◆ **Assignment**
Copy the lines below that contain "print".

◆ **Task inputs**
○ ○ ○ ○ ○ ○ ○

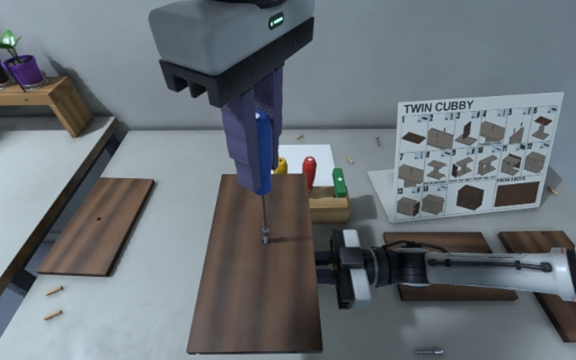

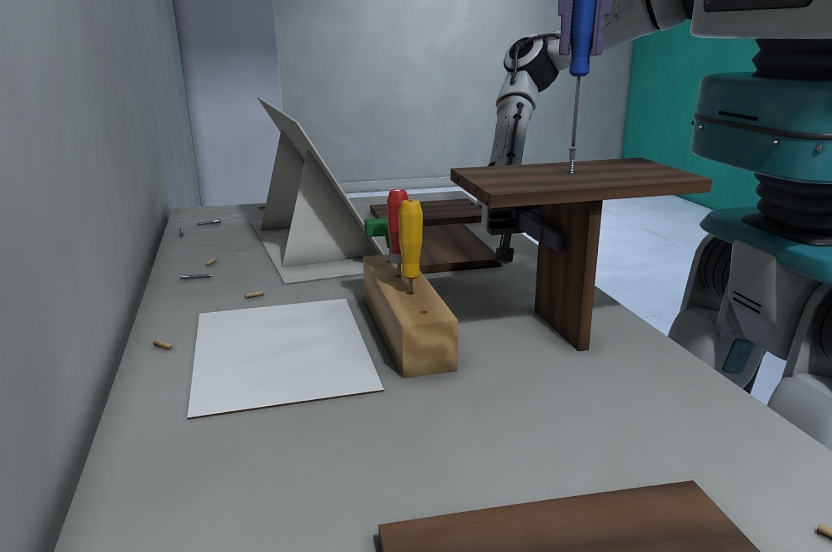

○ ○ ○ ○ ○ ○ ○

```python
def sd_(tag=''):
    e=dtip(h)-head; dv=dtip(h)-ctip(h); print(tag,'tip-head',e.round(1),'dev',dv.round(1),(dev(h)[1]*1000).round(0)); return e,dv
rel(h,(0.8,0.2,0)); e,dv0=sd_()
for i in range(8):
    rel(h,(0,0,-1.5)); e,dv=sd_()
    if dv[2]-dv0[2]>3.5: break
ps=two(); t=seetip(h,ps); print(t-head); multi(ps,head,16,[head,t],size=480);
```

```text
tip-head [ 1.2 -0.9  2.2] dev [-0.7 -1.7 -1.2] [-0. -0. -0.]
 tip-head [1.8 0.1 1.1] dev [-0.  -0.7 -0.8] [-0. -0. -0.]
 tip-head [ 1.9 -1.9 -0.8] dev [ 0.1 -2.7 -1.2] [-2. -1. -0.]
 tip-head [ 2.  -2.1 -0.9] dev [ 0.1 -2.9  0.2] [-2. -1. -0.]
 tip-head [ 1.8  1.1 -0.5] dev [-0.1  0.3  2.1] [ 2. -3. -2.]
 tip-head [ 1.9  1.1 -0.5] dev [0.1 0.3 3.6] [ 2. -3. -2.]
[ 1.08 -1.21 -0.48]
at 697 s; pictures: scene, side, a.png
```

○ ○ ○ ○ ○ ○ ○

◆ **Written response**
    e=dtip(h)-head; dv=dtip(h)-ctip(h); print(tag,'tip-head',e.round(1),'dev',dv.round(1),(dev(h)[1]*1000).round(0)); return e,dv
ps=two(); t=seetip(h,ps); print(t-head); multi(ps,head,16,[head,t],size=480);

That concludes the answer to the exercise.